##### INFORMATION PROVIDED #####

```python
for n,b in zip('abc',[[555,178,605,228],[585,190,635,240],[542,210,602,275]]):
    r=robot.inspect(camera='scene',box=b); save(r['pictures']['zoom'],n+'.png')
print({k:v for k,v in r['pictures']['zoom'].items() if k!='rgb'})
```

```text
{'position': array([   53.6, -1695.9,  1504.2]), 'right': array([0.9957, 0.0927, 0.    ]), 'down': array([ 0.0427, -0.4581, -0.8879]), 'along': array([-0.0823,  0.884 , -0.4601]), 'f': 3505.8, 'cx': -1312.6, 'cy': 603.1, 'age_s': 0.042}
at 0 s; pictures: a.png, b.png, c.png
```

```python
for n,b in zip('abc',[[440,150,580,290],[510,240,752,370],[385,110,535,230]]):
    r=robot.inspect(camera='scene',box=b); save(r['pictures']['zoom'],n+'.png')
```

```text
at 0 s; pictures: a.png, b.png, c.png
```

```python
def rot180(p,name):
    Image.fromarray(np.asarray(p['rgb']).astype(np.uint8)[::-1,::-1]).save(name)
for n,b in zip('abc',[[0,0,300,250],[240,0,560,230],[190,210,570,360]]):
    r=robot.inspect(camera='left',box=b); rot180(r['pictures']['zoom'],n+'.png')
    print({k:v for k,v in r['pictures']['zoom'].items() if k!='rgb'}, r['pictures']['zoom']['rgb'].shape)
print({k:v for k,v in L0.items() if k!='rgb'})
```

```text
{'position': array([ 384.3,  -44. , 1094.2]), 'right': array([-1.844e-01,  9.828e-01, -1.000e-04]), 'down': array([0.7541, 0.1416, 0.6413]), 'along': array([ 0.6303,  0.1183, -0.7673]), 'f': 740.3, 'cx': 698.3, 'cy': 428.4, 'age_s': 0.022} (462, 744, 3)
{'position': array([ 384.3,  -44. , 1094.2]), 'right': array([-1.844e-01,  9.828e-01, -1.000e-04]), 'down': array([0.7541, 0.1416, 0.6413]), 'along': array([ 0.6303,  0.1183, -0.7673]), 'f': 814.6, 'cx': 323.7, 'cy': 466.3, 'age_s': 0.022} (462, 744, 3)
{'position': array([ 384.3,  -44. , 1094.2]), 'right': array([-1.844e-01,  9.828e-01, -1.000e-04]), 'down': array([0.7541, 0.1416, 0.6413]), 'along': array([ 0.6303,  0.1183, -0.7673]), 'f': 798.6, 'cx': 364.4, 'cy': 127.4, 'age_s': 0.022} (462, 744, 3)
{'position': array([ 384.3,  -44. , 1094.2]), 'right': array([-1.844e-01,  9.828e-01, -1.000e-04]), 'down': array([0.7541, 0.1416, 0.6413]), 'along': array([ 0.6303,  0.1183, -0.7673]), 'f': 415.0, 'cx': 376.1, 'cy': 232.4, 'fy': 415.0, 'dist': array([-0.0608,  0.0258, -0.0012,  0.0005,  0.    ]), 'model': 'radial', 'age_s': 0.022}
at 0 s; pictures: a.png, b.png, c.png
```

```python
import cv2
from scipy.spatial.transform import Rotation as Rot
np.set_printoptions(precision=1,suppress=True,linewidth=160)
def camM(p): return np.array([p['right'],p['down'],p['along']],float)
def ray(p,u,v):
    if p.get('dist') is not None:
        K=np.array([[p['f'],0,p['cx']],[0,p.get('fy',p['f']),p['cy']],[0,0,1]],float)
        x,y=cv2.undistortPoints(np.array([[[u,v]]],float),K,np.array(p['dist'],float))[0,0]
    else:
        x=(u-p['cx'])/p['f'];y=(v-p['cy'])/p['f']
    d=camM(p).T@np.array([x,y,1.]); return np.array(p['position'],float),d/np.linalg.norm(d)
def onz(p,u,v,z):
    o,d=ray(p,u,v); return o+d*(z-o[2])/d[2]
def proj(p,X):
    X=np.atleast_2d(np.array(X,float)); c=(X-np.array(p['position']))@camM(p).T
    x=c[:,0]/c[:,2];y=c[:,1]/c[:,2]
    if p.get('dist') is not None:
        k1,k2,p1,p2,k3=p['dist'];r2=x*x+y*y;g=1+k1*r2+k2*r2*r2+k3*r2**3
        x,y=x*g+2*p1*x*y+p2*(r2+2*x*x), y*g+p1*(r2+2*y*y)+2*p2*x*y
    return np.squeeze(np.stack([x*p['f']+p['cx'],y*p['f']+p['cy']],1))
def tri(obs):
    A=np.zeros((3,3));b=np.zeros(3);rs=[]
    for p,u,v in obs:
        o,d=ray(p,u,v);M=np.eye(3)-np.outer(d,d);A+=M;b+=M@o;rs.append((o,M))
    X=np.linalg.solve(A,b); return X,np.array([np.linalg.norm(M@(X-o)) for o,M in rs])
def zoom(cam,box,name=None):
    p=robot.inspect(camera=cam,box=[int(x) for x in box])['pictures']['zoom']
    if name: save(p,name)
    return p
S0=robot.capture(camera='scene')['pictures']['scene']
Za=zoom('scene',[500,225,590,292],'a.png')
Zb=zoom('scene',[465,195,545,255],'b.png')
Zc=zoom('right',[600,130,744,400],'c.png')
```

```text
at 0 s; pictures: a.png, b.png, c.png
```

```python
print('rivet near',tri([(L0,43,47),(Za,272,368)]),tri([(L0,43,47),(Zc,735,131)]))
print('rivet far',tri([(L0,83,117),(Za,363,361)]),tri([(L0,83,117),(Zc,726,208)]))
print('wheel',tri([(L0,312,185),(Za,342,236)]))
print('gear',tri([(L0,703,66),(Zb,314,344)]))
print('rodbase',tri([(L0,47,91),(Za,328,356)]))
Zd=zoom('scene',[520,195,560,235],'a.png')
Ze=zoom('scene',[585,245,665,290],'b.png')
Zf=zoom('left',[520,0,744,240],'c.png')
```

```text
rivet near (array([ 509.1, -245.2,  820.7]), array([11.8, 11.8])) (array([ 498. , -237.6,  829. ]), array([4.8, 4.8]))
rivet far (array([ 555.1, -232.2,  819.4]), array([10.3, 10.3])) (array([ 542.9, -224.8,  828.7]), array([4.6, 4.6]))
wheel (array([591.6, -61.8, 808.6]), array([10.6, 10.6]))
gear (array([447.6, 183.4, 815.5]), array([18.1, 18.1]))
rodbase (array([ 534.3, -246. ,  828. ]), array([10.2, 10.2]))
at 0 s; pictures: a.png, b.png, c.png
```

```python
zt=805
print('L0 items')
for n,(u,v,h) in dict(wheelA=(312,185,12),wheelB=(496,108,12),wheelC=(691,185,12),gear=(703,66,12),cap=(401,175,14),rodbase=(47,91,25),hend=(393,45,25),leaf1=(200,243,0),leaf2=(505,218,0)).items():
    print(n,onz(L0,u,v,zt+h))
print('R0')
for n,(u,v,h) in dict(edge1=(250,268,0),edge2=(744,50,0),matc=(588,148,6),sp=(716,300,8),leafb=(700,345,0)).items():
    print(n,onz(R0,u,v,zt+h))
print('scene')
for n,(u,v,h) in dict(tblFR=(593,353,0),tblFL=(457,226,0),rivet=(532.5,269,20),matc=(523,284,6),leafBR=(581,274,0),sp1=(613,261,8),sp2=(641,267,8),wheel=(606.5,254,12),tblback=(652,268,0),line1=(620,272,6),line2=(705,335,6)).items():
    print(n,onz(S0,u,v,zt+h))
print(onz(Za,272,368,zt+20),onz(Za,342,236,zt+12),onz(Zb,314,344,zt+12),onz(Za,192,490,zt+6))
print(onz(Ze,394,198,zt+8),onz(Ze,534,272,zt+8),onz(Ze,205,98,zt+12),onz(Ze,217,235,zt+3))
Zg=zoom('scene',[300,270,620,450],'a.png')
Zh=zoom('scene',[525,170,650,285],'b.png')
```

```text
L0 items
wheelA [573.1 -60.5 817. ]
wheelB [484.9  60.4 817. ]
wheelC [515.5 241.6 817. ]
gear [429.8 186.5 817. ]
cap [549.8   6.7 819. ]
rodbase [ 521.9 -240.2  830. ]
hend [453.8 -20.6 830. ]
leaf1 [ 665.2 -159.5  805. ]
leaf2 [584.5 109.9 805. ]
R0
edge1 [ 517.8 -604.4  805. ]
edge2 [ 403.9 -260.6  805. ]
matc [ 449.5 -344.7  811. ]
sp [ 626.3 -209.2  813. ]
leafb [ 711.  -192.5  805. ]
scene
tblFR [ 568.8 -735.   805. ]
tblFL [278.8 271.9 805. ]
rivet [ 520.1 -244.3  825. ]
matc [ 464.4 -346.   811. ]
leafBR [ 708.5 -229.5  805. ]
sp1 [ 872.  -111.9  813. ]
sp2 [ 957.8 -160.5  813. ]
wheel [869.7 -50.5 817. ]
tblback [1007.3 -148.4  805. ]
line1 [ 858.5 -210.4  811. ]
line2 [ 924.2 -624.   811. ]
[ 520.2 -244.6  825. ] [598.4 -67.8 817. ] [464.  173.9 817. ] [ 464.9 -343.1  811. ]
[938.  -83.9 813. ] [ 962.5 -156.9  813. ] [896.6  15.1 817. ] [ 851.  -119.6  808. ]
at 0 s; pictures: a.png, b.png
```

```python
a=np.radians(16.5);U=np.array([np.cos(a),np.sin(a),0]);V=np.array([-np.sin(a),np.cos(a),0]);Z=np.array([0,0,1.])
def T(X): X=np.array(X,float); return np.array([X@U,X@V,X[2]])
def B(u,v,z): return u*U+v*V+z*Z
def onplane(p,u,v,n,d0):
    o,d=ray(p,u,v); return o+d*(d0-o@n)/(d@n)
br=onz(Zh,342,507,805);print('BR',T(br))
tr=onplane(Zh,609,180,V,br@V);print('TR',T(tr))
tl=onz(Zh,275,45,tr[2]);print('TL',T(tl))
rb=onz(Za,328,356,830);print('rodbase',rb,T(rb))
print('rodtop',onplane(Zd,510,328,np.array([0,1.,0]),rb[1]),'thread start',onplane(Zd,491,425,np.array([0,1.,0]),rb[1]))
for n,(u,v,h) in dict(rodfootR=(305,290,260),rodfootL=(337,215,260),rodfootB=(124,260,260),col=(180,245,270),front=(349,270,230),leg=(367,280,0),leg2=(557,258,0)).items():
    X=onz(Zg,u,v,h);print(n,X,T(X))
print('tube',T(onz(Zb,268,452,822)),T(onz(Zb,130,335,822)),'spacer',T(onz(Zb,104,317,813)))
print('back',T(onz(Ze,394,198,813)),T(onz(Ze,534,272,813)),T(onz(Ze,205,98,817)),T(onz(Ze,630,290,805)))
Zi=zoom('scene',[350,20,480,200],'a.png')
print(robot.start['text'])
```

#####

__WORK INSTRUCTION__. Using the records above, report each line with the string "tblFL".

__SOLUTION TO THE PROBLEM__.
for n,(u,v,h) in dict(tblFR=(593,353,0),tblFL=(457,226,0),rivet=(532.5,269,20),matc=(523,284,6),leafBR=(581,274,0),sp1=(613,261,8),sp2=(641,267,8),wheel=(606.5,254,12),tblback=(652,268,0),line1=(620,272,6),line2=(705,335,6)).items():
tblFL [278.8 271.9 805. ]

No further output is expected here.